Obtener un excedente puede formar parte de la estrategia financiera del Gobierno. El dinero adicional puede quedar dentro de las cuentas del Tesoro y utilizarse posteriormente para afrontar otros compromisos, cubrir gastos previstos o contar con mayor liquidez frente a futuros vencimientos.

 

La diferencia generada en esta licitación, sin embargo, abrió un debate sobre la trazabilidad de esos fondos, es decir, sobre la posibilidad de conocer con claridad dónde están registrados y para qué serán utilizados.

 

Desde el Ministerio de Economía se sostiene que los excedentes forman parte del flujo general de fondos del Tesoro y pueden utilizarse para afrontar obligaciones, financiar gastos presupuestarios o reforzar la liquidez disponible para futuros vencimientos.

 

 

Una licitación con fuerte demanda

 

 

La licitación del 29 de julio también mostró una importante demanda por los instrumentos de deuda ofrecidos por el Gobierno.

 

La Secretaría de Finanzas recibió ofertas por $13,98 billones y adjudicó $12,21 billones. Entre los instrumentos que concentraron mayor demanda estuvieron los títulos ajustados por inflación y los bonos de corto plazo a tasa fija.

 

Los títulos ajustados por inflación, conocidos como instrumentos CER, modifican su valor de acuerdo con la evolución de los precios.

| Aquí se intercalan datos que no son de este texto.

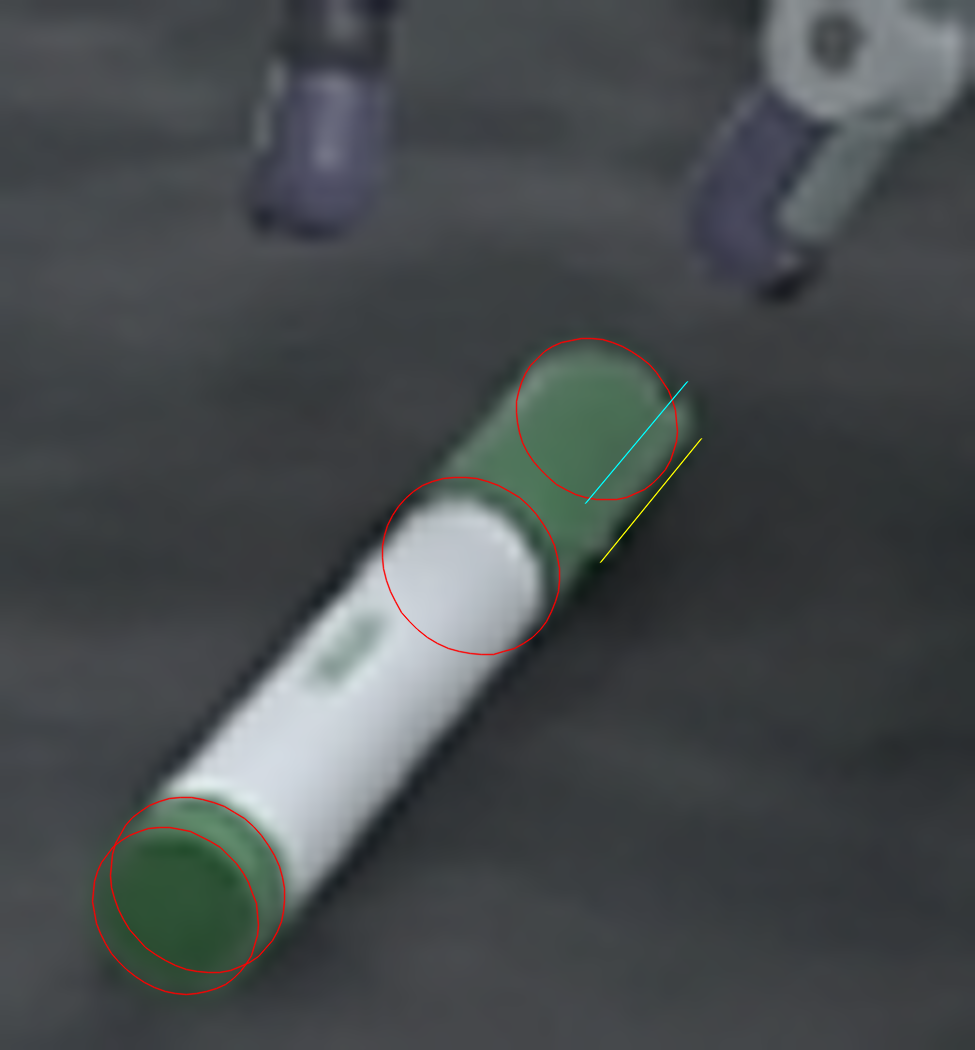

De esta manera, ofrecen a los inversores una protección frente a una eventual suba de la inflación.

 

La estrategia permite al Tesoro conseguir financiamiento en el mercado y reducir la necesidad de recurrir a la emisión de dinero por parte del Banco Central.

 

 

¿Se perdieron los $4 billones?

 

 

La respuesta, con la información disponible, es que no hay elementos para afirmar que el dinero se haya perdido.

 

El interrogante está relacionado con el lugar en el que quedó registrado el excedente y con su destino dentro de las cuentas públicas. El propio Bausili señaló que los fondos “en algún lado están” y que la explicación debe ser brindada por el Tesoro Nacional.

 

La discusión continuará mientras el Gobierno avance con nuevas licitaciones de deuda y busque mantener elevados niveles de refinanciamiento para afrontar sus compromisos financieros.